'Saint Maud' Review: Rose Glass Breaks Brains With Her Horror Debut [TIFF 2019]
Have there been studies linking trauma and piety? How many born-again converts came to their faith through suffering, damage and pain? First time feature filmmaker Rose Glass examines just that, following newly devout nurse Maud (Morfydd Clark) and her relationship with her patient, Jennifer Ehle's Amanda. Maud most recently worked at a public hospital, but after a mysterious tragedy concerning her last patient, she's now a private nurse for Amanda, a celebrated dancer dying from lymphoma of the spine. Amanda's iconoclasm and Maud's sanctimoniousness make for a dangerous combination, one that Glass takes in fascinating and deeply unexpected places.

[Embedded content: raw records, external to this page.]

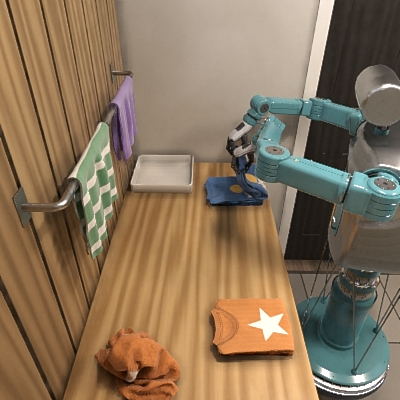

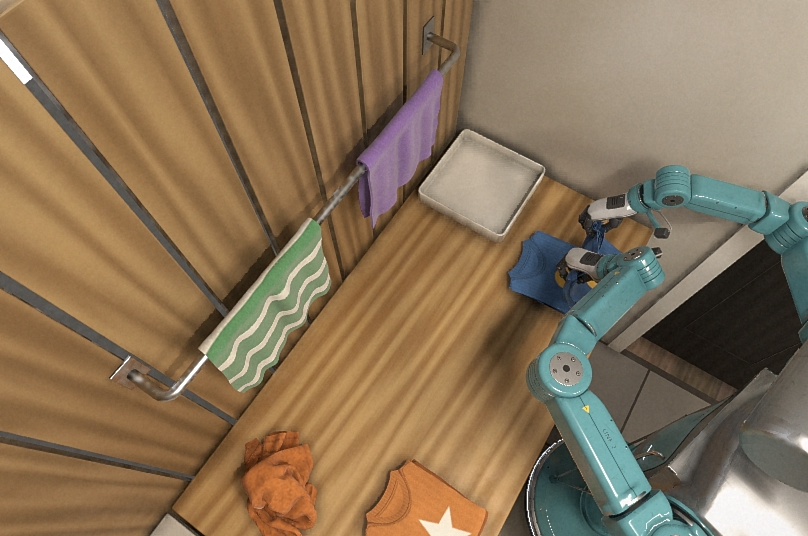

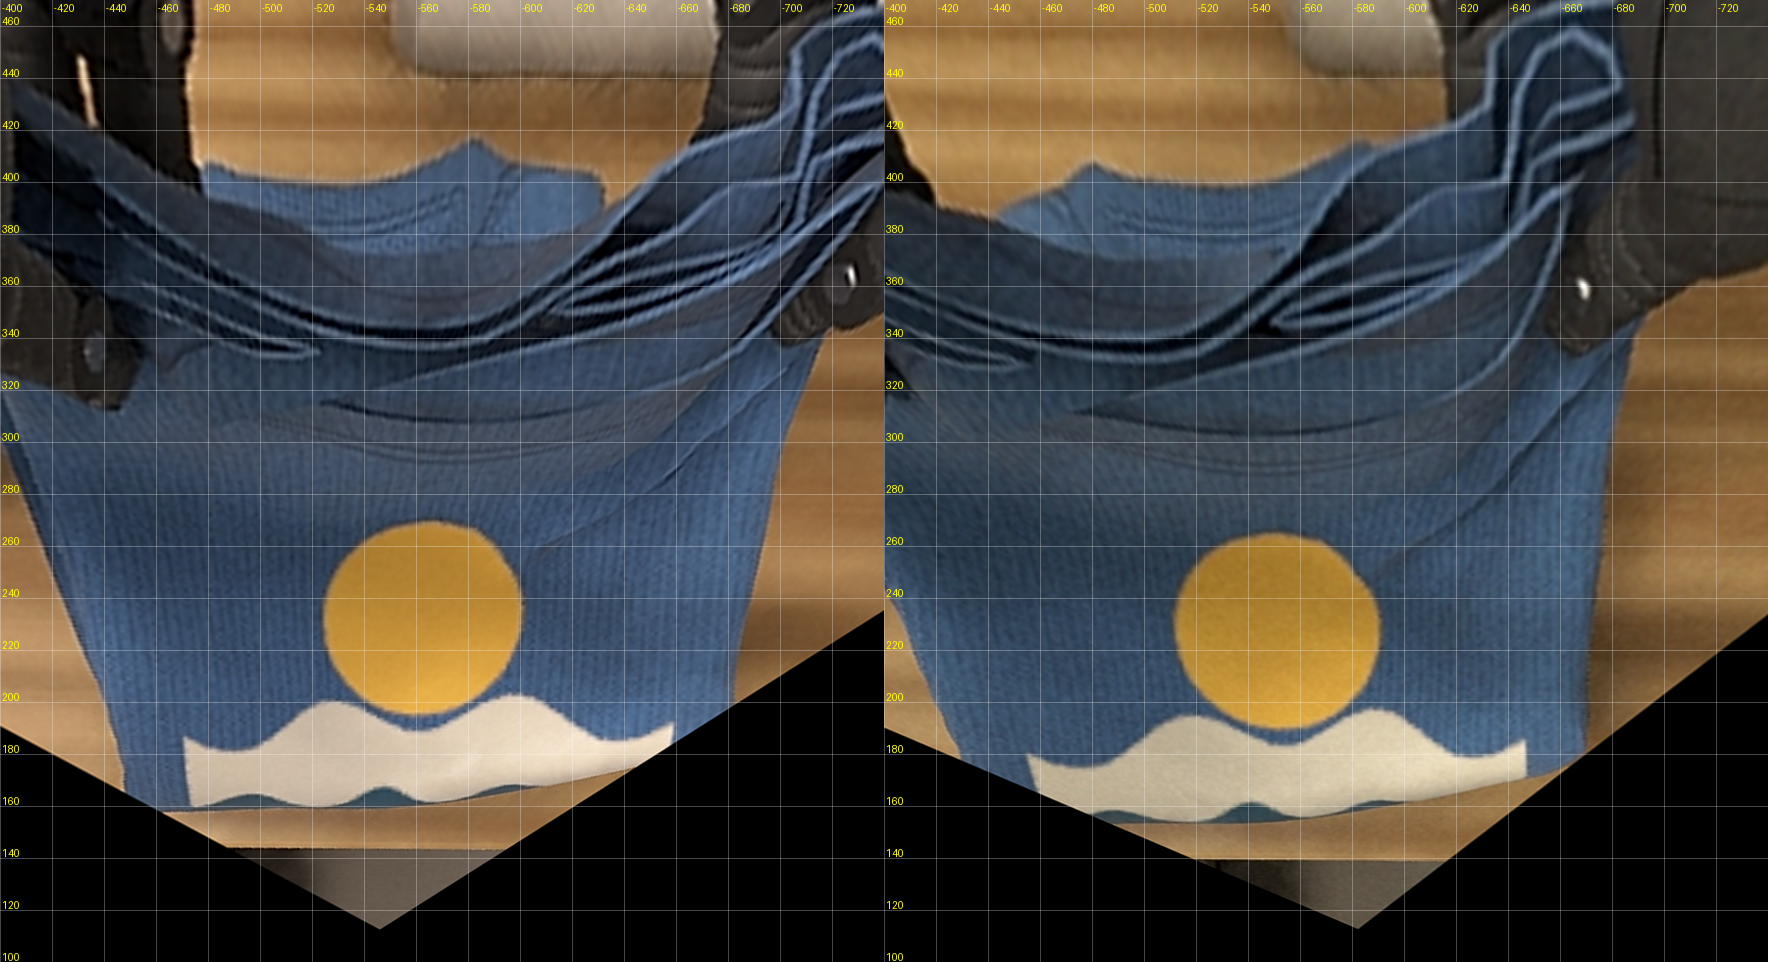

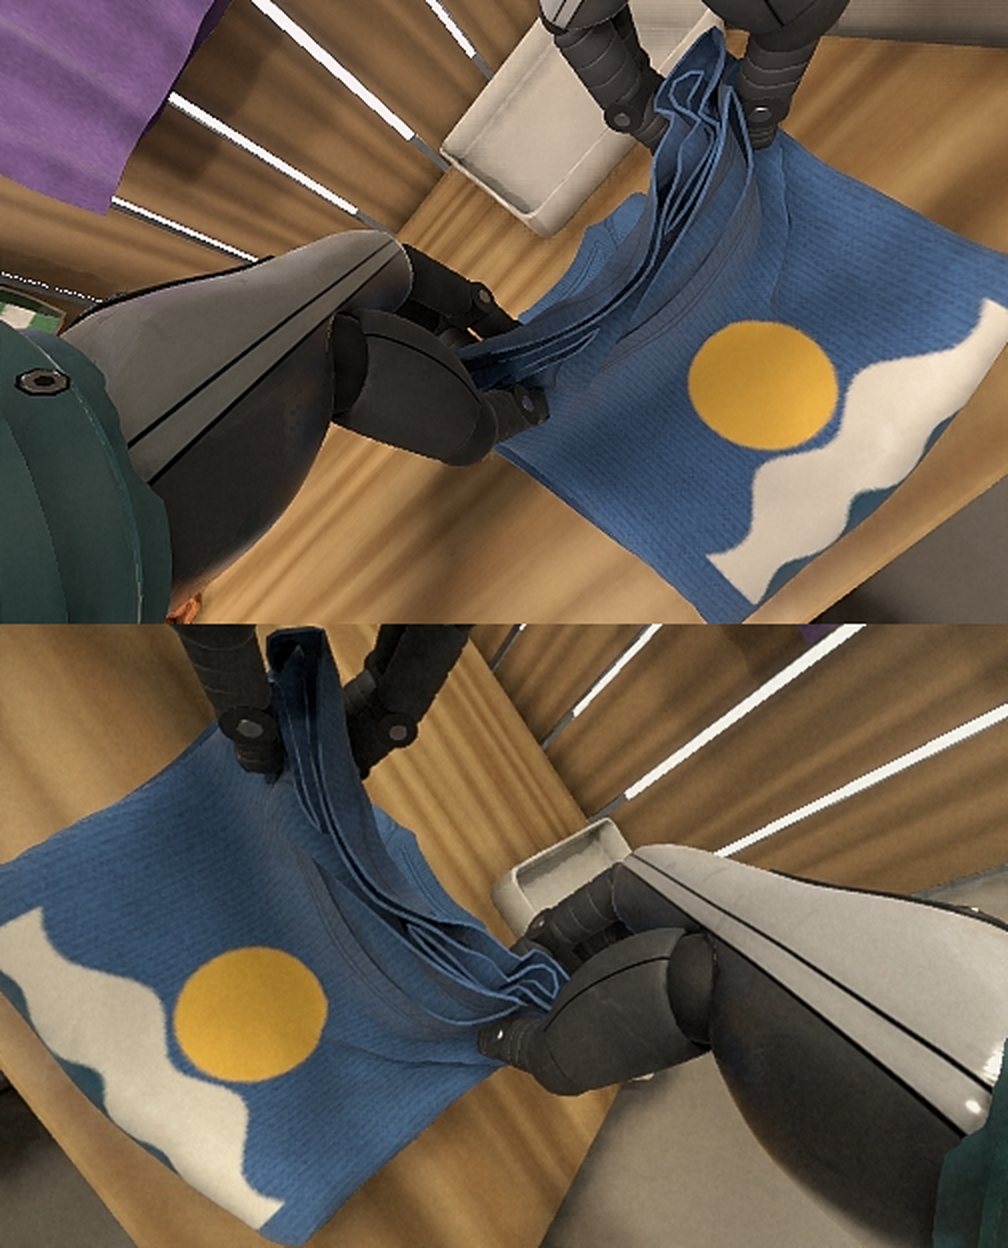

Saint Maud feels uncategorizable for much of its brief runtime (a delightful 83 minutes!). Is it a dark, quirky indie, a blackly comedic character study, a low–budg thriller? But oh man, its last few moments remove the question from our minds in the most dramatic of ways: Saint Maud is a horror movie, and one of the gnarliest and most unapologetic horror movies in recent memory. It's tonally singular, sometimes very funny, always profoundly unsettling, quite emotionally affecting. Glass' feature debut wrestles with questions of self and faith, subtle until it's not. Clark and Ehle are locked in an archetypal battle of good and evil, but their positions are constantly shifting from victim to villain, instigator and influenced. The action propels forward to an inevitable conclusion, but we're never quite sure who's responsible here, Maud or Amanda, God or the other guy – or is it all just random, shitty chance?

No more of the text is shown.